Entezar was not dead or disabled as specified in ¶ 5.4 of the Agreement, and plaintiffs can point to
only a single instance in the record where Van der Merwe was identified as a “Manager.” Pursuant
to the LLC Agreement, Entezar had the power to delegate to employees or agents of the LLC tasks
necessary for the conduct of the LLC’s business. Dkt. # 106-2 at ¶ 5.1. Whether Entezar simply
authorized Van der Merwe to act on behalf of the LLC or whether he unilaterally appointed him as a
“Manager” cannot be determined as a matter of law.

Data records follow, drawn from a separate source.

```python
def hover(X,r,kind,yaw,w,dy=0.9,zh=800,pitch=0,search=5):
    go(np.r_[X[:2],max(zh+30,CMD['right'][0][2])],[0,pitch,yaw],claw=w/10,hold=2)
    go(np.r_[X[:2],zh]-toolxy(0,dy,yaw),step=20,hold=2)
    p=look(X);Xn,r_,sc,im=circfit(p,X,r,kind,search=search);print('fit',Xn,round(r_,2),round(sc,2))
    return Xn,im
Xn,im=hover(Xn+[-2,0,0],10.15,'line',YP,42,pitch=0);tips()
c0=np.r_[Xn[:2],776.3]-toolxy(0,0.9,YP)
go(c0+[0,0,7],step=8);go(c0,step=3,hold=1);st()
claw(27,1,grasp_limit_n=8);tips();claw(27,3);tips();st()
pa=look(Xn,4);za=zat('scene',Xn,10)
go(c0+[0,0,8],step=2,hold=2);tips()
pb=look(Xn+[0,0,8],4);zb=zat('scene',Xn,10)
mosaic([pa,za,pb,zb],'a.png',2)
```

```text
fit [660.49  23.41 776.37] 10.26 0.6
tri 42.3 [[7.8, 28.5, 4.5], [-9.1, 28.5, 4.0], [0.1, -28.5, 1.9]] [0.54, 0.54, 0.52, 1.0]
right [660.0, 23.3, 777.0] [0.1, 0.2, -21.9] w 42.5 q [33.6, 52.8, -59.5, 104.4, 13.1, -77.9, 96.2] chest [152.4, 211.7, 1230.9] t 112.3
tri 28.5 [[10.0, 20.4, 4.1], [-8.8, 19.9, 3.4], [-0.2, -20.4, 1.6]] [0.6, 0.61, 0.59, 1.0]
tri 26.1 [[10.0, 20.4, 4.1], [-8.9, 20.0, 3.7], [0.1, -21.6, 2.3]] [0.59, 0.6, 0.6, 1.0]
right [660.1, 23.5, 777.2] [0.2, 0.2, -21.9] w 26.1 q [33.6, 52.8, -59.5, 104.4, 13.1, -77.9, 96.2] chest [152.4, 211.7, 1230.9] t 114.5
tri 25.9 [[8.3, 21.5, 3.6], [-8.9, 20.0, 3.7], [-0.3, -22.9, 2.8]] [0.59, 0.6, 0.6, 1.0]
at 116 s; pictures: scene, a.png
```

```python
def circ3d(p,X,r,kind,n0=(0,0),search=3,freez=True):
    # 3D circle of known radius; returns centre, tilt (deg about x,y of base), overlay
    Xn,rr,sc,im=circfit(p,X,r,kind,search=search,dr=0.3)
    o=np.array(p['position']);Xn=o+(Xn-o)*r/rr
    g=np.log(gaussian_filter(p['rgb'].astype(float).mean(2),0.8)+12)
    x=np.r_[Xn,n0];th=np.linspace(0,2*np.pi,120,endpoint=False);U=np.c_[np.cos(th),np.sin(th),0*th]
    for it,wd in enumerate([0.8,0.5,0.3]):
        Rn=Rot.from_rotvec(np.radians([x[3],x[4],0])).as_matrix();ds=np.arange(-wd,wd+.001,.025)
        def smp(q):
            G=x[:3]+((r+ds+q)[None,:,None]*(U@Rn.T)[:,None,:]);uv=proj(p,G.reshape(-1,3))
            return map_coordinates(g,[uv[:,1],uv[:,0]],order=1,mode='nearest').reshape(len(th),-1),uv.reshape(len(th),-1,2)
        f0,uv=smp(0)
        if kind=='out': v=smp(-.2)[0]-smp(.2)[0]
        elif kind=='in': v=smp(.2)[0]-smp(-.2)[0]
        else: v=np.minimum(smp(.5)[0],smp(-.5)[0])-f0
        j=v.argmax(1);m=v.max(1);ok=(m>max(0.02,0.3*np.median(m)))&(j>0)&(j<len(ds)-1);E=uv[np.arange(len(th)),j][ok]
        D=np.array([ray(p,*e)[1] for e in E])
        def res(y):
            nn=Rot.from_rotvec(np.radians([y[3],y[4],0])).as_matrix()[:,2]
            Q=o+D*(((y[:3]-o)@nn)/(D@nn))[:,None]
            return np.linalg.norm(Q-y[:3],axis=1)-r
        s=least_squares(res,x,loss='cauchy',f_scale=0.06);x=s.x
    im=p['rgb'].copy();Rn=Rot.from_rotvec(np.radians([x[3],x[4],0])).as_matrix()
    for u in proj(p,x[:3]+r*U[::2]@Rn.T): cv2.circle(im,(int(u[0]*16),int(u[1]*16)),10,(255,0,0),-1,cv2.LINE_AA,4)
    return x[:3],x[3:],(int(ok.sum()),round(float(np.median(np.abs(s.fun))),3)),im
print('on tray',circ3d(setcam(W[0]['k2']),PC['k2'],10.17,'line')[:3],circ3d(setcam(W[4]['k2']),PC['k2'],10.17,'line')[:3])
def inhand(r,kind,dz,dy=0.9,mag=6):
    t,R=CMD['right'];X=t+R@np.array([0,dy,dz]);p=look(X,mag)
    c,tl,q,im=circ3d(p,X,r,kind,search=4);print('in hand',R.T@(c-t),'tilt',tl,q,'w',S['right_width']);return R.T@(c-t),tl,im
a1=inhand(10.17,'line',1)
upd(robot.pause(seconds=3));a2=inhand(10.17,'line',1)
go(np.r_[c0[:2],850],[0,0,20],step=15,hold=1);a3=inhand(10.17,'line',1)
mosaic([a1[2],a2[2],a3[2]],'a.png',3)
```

Plaintiffs have not, therefore, shown that they
are entitled to judgment on this part of their breach of contract claim.
2. Approval of Construction Contract
Although the LLC Agreement gave Entezar extensive powers and authority, it
specifically reserved to Kumar the right to review and approve certain key decisions. Pursuant to
¶ 5.2.2, Entezar was required to obtain Kumar’s prior approval of “[t]he final terms of the
construction contract with ENTEZAR DEVELOPMENT GROUP (if applicable) or the general
contractor for the Project.” Plaintiffs argue that Entezar breached the LLC Agreement when Quincy
132, LLC, entered into a construction contract with Entezar Development Group EW, LLC
(“EDEW”), without obtaining Kumar’s approval.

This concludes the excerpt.